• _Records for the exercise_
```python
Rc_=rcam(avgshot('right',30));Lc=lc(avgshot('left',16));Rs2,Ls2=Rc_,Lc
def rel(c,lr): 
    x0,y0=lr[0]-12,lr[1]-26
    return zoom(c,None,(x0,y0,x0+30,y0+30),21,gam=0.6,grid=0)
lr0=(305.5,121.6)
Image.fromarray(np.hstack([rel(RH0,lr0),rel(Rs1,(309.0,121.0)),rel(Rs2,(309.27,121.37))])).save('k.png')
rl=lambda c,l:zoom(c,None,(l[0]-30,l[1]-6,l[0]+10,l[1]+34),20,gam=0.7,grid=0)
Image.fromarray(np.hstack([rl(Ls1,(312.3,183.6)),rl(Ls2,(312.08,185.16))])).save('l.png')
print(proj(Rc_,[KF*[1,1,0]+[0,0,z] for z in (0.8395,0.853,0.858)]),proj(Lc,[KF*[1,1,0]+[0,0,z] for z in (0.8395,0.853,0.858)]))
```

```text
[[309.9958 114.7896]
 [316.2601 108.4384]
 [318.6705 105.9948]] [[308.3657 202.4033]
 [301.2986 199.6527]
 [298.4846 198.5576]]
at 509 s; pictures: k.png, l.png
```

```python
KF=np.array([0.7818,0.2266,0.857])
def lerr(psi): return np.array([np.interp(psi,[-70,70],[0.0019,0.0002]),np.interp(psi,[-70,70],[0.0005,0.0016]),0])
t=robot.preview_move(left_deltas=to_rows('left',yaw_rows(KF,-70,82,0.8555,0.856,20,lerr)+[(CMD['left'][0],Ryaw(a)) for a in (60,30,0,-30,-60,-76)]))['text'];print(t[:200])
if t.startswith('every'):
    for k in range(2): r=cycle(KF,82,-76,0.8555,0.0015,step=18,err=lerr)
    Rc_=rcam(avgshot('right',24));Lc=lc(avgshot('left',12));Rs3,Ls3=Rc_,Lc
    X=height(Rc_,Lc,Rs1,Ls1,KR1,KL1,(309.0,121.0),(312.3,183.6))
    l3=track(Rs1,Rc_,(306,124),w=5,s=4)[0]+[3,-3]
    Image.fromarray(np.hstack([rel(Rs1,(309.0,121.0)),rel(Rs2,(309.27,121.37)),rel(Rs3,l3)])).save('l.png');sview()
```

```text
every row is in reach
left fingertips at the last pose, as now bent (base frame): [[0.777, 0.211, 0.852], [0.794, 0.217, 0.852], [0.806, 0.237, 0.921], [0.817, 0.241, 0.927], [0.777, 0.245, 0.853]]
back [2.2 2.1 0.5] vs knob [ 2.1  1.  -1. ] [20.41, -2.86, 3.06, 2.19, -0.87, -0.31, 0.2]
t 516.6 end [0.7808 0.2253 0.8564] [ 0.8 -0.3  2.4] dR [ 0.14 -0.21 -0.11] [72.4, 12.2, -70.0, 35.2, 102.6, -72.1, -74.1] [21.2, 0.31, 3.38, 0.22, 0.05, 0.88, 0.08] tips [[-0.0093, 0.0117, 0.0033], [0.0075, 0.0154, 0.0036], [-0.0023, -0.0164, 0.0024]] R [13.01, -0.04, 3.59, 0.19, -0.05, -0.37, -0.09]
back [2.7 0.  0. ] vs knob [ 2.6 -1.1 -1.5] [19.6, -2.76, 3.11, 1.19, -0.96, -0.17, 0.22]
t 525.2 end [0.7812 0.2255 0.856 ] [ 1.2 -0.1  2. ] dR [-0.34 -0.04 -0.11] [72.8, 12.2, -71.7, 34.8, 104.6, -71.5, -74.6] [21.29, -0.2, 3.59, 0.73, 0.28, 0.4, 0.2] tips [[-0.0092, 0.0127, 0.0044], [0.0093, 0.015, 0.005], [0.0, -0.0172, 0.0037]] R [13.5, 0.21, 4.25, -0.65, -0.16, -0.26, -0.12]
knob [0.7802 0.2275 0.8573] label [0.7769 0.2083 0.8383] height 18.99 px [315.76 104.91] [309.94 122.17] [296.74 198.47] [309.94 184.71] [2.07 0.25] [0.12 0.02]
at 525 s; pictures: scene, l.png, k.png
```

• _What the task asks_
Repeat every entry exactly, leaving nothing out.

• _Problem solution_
```python
Rc_=rcam(avgshot('right',30));Lc=lc(avgshot('left',16));Rs2,Ls2=Rc_,Lc
def rel(c,lr): 
    x0,y0=lr[0]-12,lr[1]-26
    return zoom(c,None,(x0,y0,x0+30,y0+30),21,gam=0.6,grid=0)
lr0=(305.5,121.6)
Image.fromarray(np.hstack([rel(RH0,lr0),rel(Rs1,(309.0,121.0)),rel(Rs2,(309.27,121.37))])).save('k.png')
rl=lambda c,l:zoom(c,None,(l[0]-30,l[1]-6,l[0]+10,l[1]+34),20,gam=0.7,grid=0)
Image.fromarray(np.hstack([rl(Ls1,(312.3,183.6)),rl(Ls2,(312.08,185.16))])).save('l.png')
print(proj(Rc_,[KF*[1,1,0]+[0,0,z] for z in (0.8395,0.853,0.858)]),proj(Lc,[KF*[1,1,0]+[0,0,z] for z in (0.8395,0.853,0.858)]))
```

```text
[[309.9958 114.7896]
 [316.2601 108.4384]
 [318.6705 105.9948]] [[308.3657 202.4033]
 [301.2986 199.6527]
 [298.4846 198.5576]]
at 509 s; pictures: k.png, l.png
```

```python
KF=np.array([0.7818,0.2266,0.857])
def lerr(psi): return np.array([np.interp(psi,[-70,70],[0.0019,0.0002]),np.interp(psi,[-70,70],[0.0005,0.0016]),0])
t=robot.preview_move(left_deltas=to_rows('left',yaw_rows(KF,-70,82,0.8555,0.856,20,lerr)+[(CMD['left'][0],Ryaw(a)) for a in (60,30,0,-30,-60,-76)]))['text'];print(t[:200])
if t.startswith('every'):
    for k in range(2): r=cycle(KF,82,-76,0.8555,0.0015,step=18,err=lerr)
    Rc_=rcam(avgshot('right',24));Lc=lc(avgshot('left',12));Rs3,Ls3=Rc_,Lc
    X=height(Rc_,Lc,Rs1,Ls1,KR1,KL1,(309.0,121.0),(312.3,183.6))
    l3=track(Rs1,Rc_,(306,124),w=5,s=4)[0]+[3,-3]
    Image.fromarray(np.hstack([rel(Rs1,(309.0,121.0)),rel(Rs2,(309.27,121.37)),rel(Rs3,l3)])).save('l.png');sview()
```

```text
every row is in reach
left fingertips at the last pose, as now bent (base frame): [[0.777, 0.211, 0.852], [0.794, 0.217, 0.852], [0.806, 0.237, 0.921], [0.817, 0.241, 0.927], [0.777, 0.245, 0.853]]
back [2.2 2.1 0.5] vs knob [ 2.1  1.  -1. ] [20.41, -2.86, 3.06, 2.19, -0.87, -0.31, 0.2]
t 516.6 end [0.7808 0.2253 0.8564] [ 0.8 -0.3  2.4] dR [ 0.14 -0.21 -0.11] [72.4, 12.2, -70.0, 35.2, 102.6, -72.1, -74.1] [21.2, 0.31, 3.38, 0.22, 0.05, 0.88, 0.08] tips [[-0.0093, 0.0117, 0.0033], [0.0075, 0.0154, 0.0036], [-0.0023, -0.0164, 0.0024]] R [13.01, -0.04, 3.59, 0.19, -0.05, -0.37, -0.09]
back [2.7 0.  0. ] vs knob [ 2.6 -1.1 -1.5] [19.6, -2.76, 3.11, 1.19, -0.96, -0.17, 0.22]
t 525.2 end [0.7812 0.2255 0.856 ] [ 1.2 -0.1  2. ] dR [-0.34 -0.04 -0.11] [72.8, 12.2, -71.7, 34.8, 104.6, -71.5, -74.6] [21.29, -0.2, 3.59, 0.73, 0.28, 0.4, 0.2] tips [[-0.0092, 0.0127, 0.0044], [0.0093, 0.015, 0.005], [0.0, -0.0172, 0.0037]] R [13.5, 0.21, 4.25, -0.65, -0.16, -0.26, -0.12]
knob [0.7802 0.2275 0.8573] label [0.7769 0.2083 0.8383] height 18.99 px [315.76 104.91] [309.94 122.17] [296.74 198.47] [309.94 184.71] [2.07 0.25] [0.12 0.02]
at 525 s; pictures: scene, l.png, k.png
```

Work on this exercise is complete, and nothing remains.